The man behind Bromo-Seltzer's fizz

Baltimore Glimpses

September 13, 1994|By Gilbert Sandler

THE NEW YORK Times recently reported that a marketing whiz, Jeffrey S. Himmel, who specializes in reviving flagging products, is hoping to put the fizz back into the Bromo-Seltzer brand. He's had success reviving such brand names as Doan's Pills, Lavoris mouthwash and Ovaltine.

As many Baltimoreans know, the once popular Bromo-Seltzer began its meteoric rise here. In 1881, Isaac E. Emerson moved to Baltimore after graduating from the University of North Carolina.
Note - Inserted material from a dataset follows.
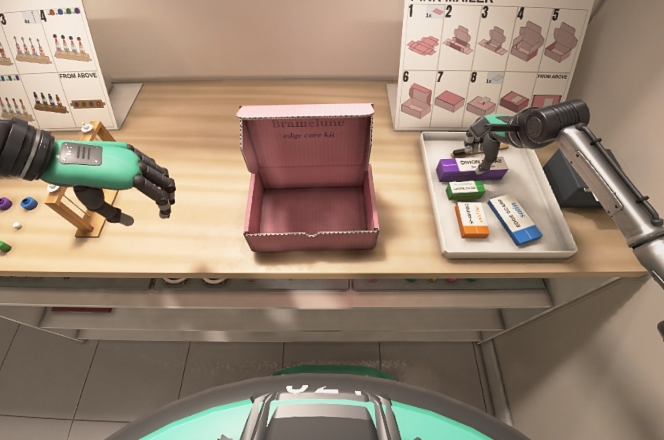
By 1889 Mr. Emerson owned three drug stores here.

Emerson is credited with creating the formula for Bromo-Seltzer.

Somehow he discovered that a mixture of sodium bicarbonate and acetaminophen (an ingredient found today in analgesics like Tylenol) made a fine hangover/upset stomach remedy.
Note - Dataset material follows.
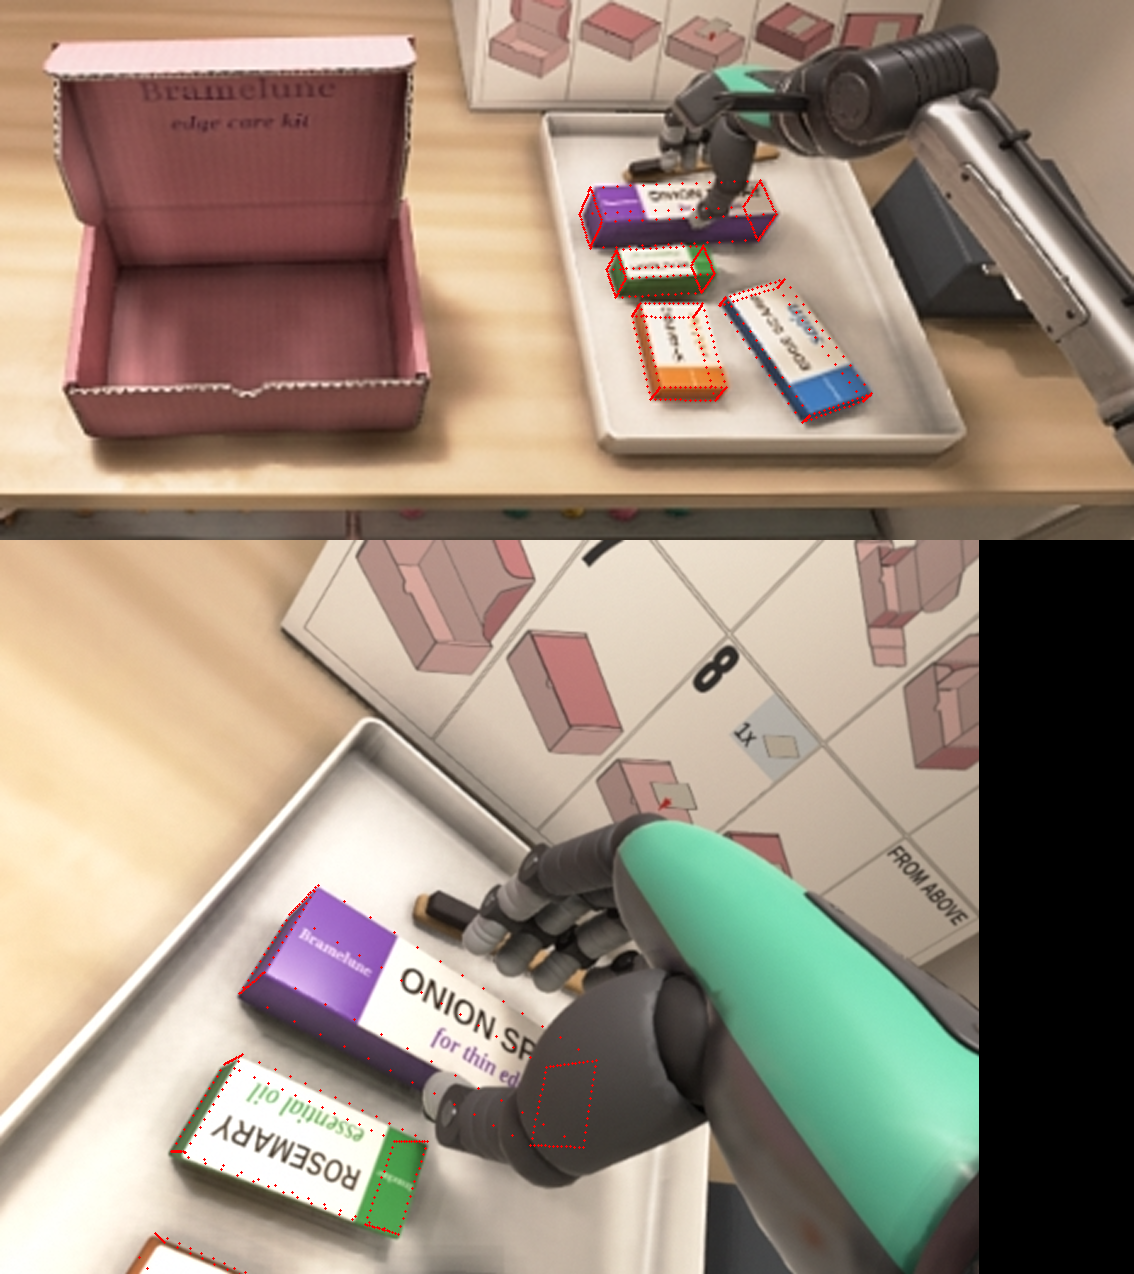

And the product's name? Mr. Emerson, who had traveled widely, said the fizz reminded him of the bubbling action of Mount Bromo, a volcano he had seen in Java, near the Straits of Sunda.

He organized the Emerson Drug Co. in 1891; the company purchased the trademark and the formula for Bromo-Seltzer from Mr. Emerson and he became president of the company.

Sales of the potion in the famous cobalt-blue bottle -- which was also used for other Emerson products -- soared.

Captain Emerson, who earned his title after using his yacht to defend this country during the Spanish-American War, lived a charmed, if at times volatile, life.

In 1911 he built the Emerson Drug Co.'s tower and headquarters at the northeast corner of Lombard and Eutaw streets. The Bromo-Seltzer Tower, now the city-owned Baltimore Arts Tower, still stands, but the plant was torn down in 1969.

For a model, Emerson used the Palazzo Vecchio in Florence, Italy. Captain Emerson's tower closely matched the original, except for the four-sided clock that was larger than London's Big Ben.

Captain Emerson capped his tower with a 51-foot, 27-ton revolving likeness of a bottle of Bromo Seltzer. The bottle was actually 10-million times larger than the actual blue bottle sold in drug stores. A small motor made the bottle spin one revolution every 30 seconds.

At night the bottle was illuminated by 596 lights. On a clear night it could be seen as far away as Tolchester across the bay, according to press reports.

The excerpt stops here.